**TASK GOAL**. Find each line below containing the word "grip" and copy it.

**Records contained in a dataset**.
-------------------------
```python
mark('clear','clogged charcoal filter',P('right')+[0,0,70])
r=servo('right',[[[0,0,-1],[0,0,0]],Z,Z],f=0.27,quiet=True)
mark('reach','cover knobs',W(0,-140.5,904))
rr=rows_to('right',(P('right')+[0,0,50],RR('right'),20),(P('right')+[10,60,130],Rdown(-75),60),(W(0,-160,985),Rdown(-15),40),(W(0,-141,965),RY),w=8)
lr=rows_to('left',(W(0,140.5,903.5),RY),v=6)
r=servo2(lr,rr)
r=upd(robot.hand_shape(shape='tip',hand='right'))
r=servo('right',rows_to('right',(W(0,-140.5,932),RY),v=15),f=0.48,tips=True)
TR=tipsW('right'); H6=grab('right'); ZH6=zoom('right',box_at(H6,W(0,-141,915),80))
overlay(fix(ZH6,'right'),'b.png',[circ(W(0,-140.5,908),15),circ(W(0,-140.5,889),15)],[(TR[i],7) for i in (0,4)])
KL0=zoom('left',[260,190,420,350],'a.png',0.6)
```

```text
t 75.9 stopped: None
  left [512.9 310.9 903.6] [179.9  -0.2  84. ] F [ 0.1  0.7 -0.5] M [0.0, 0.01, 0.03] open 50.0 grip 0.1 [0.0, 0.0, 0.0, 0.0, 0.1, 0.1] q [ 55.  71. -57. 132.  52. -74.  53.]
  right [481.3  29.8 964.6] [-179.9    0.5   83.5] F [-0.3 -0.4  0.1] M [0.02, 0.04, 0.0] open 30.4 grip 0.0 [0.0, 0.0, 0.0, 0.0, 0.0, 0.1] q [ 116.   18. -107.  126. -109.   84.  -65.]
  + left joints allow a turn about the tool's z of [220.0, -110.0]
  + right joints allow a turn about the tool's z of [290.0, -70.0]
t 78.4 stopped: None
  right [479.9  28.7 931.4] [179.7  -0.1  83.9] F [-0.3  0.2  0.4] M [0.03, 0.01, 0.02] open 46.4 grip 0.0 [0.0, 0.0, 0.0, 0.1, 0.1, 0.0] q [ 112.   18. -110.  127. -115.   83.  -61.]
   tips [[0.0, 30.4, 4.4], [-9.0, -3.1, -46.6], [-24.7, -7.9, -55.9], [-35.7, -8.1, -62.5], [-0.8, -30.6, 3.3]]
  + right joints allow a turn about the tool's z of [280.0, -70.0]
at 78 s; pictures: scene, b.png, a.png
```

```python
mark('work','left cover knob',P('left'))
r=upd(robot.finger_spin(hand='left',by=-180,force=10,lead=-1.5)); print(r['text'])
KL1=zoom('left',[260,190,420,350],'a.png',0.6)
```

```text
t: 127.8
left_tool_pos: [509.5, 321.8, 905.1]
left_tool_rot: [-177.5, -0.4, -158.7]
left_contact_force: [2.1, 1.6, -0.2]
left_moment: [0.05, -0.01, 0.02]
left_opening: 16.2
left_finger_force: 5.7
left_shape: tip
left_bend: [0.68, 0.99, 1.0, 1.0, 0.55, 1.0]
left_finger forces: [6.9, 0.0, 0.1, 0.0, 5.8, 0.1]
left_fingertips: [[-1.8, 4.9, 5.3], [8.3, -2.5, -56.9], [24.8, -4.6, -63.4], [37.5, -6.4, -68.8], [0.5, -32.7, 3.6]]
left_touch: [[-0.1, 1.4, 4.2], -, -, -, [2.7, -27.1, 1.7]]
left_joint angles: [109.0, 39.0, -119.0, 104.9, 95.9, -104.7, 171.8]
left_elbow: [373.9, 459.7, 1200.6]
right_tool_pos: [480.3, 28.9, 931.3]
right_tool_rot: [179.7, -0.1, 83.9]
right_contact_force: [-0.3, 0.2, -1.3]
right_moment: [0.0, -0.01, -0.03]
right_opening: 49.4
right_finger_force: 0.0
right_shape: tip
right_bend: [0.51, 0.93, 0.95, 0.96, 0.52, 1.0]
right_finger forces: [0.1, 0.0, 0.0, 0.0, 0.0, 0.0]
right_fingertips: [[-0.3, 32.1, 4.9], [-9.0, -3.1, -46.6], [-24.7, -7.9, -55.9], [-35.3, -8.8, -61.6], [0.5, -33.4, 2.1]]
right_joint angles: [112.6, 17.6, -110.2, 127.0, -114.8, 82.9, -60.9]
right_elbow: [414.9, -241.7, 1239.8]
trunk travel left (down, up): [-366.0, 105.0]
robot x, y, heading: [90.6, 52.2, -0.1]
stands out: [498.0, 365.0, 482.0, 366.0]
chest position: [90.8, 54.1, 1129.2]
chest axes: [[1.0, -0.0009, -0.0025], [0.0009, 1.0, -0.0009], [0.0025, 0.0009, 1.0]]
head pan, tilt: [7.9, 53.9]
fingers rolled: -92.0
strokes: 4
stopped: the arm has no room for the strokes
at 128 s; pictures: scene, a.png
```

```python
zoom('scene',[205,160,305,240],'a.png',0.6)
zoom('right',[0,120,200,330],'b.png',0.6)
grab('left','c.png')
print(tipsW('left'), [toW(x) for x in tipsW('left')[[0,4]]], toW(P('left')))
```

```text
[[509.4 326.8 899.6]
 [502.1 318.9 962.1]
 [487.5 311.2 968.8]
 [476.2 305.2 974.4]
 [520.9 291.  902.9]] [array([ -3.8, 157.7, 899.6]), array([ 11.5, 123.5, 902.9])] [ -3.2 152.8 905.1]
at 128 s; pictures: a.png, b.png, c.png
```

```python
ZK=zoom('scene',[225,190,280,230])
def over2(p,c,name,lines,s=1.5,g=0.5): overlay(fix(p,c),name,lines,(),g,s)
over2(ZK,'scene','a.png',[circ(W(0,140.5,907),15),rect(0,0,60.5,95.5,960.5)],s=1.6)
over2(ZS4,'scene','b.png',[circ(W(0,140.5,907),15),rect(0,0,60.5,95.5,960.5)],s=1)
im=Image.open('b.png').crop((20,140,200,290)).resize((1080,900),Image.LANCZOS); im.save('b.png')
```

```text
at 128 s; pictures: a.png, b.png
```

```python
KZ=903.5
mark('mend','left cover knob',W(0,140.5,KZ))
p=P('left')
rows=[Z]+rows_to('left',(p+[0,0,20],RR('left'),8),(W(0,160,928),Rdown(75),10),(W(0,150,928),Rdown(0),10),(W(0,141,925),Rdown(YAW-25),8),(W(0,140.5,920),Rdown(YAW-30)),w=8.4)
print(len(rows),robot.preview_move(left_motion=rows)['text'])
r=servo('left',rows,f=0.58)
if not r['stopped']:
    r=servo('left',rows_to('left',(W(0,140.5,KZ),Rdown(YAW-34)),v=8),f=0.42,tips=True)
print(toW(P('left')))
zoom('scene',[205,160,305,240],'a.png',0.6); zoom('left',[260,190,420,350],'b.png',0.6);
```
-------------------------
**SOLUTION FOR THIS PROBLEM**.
  left [512.9 310.9 903.6] [179.9  -0.2  84. ] F [ 0.1  0.7 -0.5] M [0.0, 0.01, 0.03] open 50.0 grip 0.1 [0.0, 0.0, 0.0, 0.0, 0.1, 0.1] q [ 55.  71. -57. 132.  52. -74.  53.]
  right [481.3  29.8 964.6] [-179.9    0.5   83.5] F [-0.3 -0.4  0.1] M [0.02, 0.04, 0.0] open 30.4 grip 0.0 [0.0, 0.0, 0.0, 0.0, 0.0, 0.1] q [ 116.   18. -107.  126. -109.   84.  -65.]
  right [479.9  28.7 931.4] [179.7  -0.1  83.9] F [-0.3  0.2  0.4] M [0.03, 0.01, 0.02] open 46.4 grip 0.0 [0.0, 0.0, 0.0, 0.1, 0.1, 0.0] q [ 112.   18. -110.  127. -115.   83.  -61.]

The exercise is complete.